Photographer Michael Cherney combines past and present, using the look and format of traditional Chinese ink paintings as the basis for photographs of the urban and industrial landscape of modern China. The subject of this photographic handscroll is Pan Zhi Hua, a city in the Sichuan province. The city is a major producer of titanium. It is also home to the leading steel company in southwest China. Cherney’s style of allowing considerable pixellation in his photographs to recreate the look of ink painting results in images that are not immediately recognizable as views of modern sites. Upon close inspection, however, the role of industry, and the power it requires, are apparent in this remarkable panorama of an urban setting.
Sarah Laursen, Assistant Professor of History of Art and Architecture and Curator of Asian Art, Middlebury College Museum of Art, writes of Cherney:
Michael Cherney, whose Chinese name Qiu Mai秋麥 (“Autumn Wheat”) evokes both the natural landscape and the sound of his English name, is an American-born photographer who has lived in China intermittently since 1991. The Ten Thousand Li of the Yangzi River series was inspired by a Southern Song (1127–1179 C.E.) painting of the same name at the Freer Gallery of Art.
The act of photographing is spontaneous—the final result is not premeditated. However, the process of selecting and printing the minute passages and then mounting them using traditional materials is a painstaking one. For Cherney, the centuries-old formats and techniques he uses complement the finished product—they affect the pacing of the scene, the subtle blur of the ink, and the physical presence of the work of art. Indeed, the grainy pixellated quality of the photograph almost perfectly emulates the textured brushstrokes produced by ancient masters.
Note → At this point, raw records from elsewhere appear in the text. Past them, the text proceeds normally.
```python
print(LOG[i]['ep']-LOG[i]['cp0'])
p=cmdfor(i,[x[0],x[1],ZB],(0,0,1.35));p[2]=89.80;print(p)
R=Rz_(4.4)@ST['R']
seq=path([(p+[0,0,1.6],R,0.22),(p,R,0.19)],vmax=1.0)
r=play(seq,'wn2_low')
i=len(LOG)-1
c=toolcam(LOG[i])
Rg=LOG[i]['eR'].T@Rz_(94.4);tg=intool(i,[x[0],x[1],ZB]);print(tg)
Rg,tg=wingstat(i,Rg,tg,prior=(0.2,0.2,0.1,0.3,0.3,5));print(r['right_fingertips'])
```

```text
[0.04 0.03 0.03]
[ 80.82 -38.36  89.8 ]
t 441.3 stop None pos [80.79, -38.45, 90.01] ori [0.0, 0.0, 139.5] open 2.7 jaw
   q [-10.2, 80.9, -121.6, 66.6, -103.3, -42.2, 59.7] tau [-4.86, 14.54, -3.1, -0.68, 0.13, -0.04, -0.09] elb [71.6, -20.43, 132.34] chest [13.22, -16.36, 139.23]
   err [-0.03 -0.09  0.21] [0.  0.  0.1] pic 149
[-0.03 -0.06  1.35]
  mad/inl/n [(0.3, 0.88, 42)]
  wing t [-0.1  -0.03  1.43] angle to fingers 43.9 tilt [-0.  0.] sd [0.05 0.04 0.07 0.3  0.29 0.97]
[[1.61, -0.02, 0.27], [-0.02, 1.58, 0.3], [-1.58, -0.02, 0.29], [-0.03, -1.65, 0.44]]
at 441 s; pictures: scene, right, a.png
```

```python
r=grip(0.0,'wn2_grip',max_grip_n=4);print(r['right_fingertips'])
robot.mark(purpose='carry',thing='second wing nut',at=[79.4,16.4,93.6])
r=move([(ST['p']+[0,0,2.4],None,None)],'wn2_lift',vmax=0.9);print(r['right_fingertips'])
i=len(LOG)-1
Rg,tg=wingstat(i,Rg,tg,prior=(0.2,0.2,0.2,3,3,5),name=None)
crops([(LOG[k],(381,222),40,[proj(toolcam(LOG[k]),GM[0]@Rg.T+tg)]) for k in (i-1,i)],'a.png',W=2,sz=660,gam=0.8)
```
The Yangtze River (or Yangzi) is the longest river in Asia, originating in the high elevations of Qinghai and Sichuan province and winding its way toward Shanghai, where it empties into the East China Sea. Its physical beauty and historical importance to Chinese agriculture and commerce cannot be underestimated, and it has been a popular subject of landscape painters. However, in recent years, the natural environment has been dramatically transformed by the growth of cities along its banks and the building of the controversial Three Gorges Dam.